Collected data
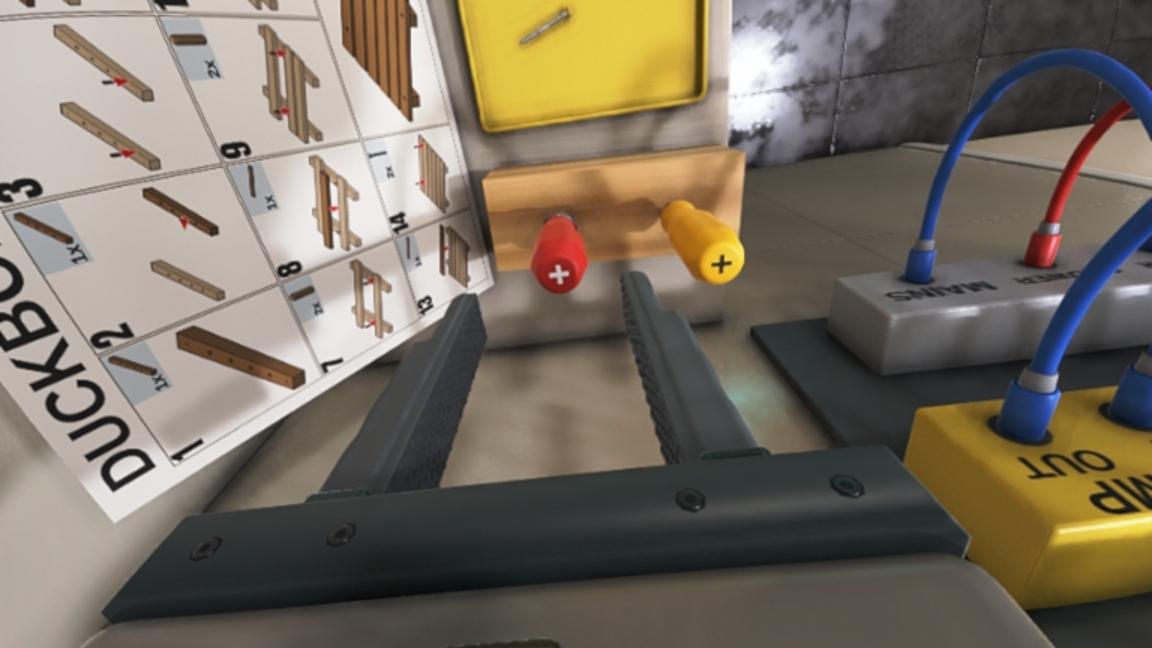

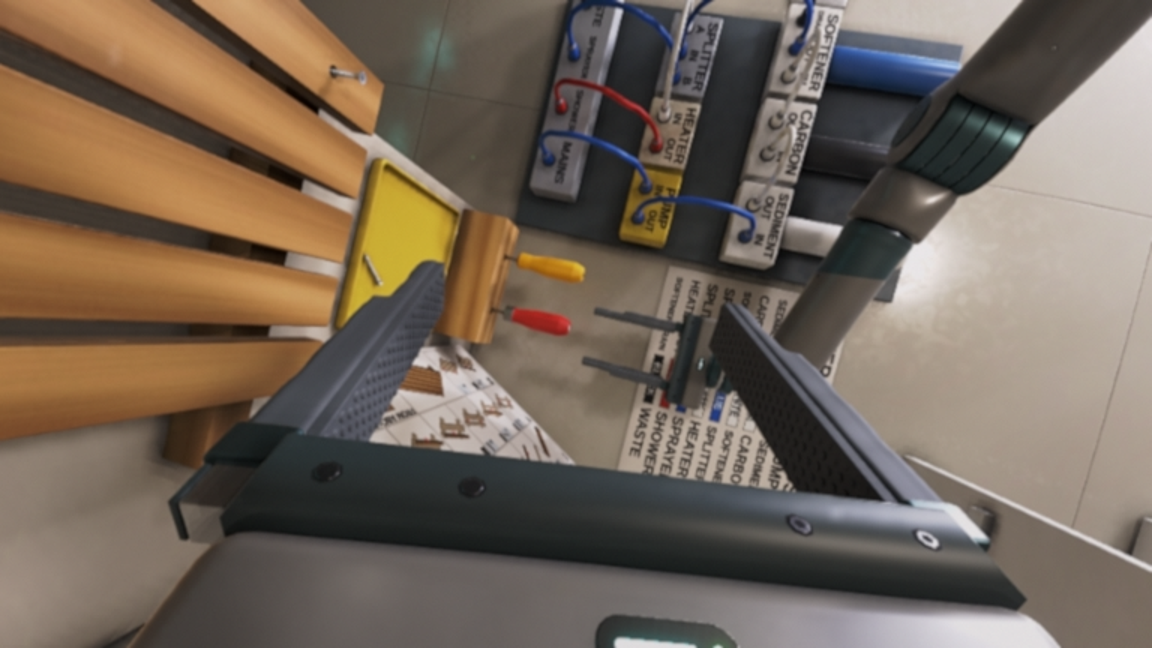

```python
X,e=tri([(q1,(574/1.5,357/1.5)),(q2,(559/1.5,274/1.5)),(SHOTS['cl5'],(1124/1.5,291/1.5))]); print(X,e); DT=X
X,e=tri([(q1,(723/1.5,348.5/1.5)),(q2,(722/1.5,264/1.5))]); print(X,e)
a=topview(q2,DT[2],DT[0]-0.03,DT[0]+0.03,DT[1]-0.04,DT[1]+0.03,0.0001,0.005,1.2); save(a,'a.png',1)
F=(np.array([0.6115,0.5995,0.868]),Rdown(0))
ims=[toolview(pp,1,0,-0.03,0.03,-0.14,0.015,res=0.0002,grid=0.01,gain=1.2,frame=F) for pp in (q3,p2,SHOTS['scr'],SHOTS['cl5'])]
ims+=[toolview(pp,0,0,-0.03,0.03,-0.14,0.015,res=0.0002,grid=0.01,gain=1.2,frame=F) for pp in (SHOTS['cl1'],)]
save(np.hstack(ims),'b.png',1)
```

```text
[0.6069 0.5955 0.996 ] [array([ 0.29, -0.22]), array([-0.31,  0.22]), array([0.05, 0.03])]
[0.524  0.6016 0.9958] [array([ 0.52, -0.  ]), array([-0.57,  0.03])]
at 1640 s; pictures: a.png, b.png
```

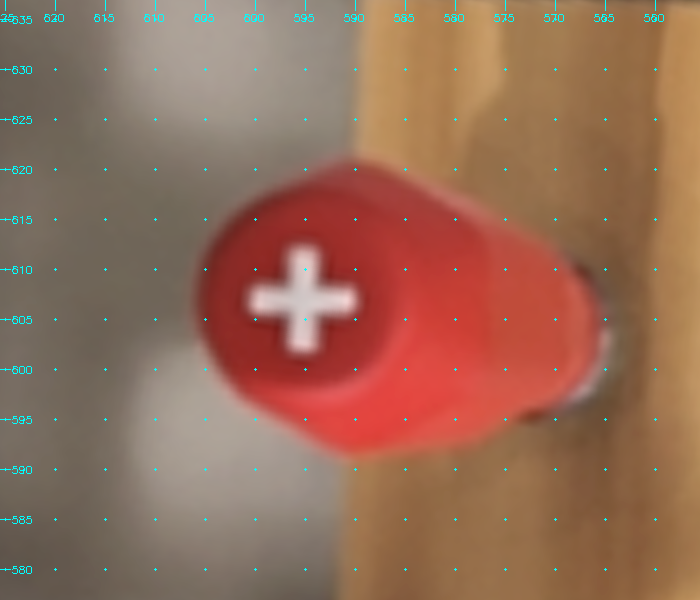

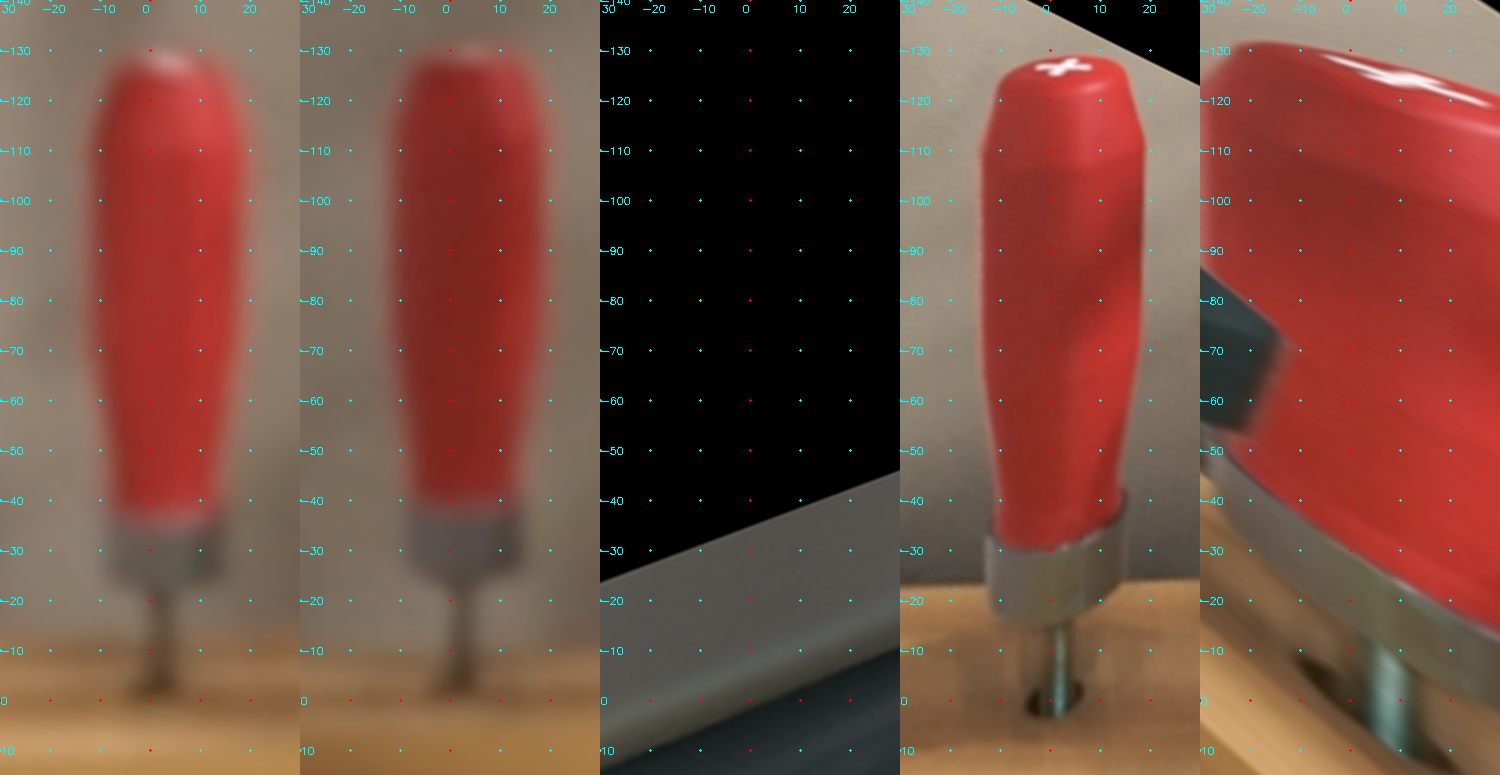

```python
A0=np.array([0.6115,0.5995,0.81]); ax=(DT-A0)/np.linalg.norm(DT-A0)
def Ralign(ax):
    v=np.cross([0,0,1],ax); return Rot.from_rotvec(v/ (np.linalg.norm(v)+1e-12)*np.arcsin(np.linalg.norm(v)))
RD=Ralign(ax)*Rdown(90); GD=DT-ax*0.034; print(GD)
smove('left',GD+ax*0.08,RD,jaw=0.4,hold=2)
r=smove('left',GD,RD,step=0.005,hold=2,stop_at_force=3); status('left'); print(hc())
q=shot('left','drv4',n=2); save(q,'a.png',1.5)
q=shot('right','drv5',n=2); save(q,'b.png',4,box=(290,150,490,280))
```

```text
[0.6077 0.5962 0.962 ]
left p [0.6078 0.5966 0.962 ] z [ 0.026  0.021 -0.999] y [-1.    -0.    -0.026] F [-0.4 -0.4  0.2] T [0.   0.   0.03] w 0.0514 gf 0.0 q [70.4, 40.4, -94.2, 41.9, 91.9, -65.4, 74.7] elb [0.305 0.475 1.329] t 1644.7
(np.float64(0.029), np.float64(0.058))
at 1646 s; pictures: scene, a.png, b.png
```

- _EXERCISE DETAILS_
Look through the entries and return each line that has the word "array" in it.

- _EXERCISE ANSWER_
F=(np.array([0.6115,0.5995,0.868]),Rdown(0))
[0.6069 0.5955 0.996 ] [array([ 0.29, -0.22]), array([-0.31,  0.22]), array([0.05, 0.03])]
[0.524  0.6016 0.9958] [array([ 0.52, -0.  ]), array([-0.57,  0.03])]
A0=np.array([0.6115,0.5995,0.81]); ax=(DT-A0)/np.linalg.norm(DT-A0)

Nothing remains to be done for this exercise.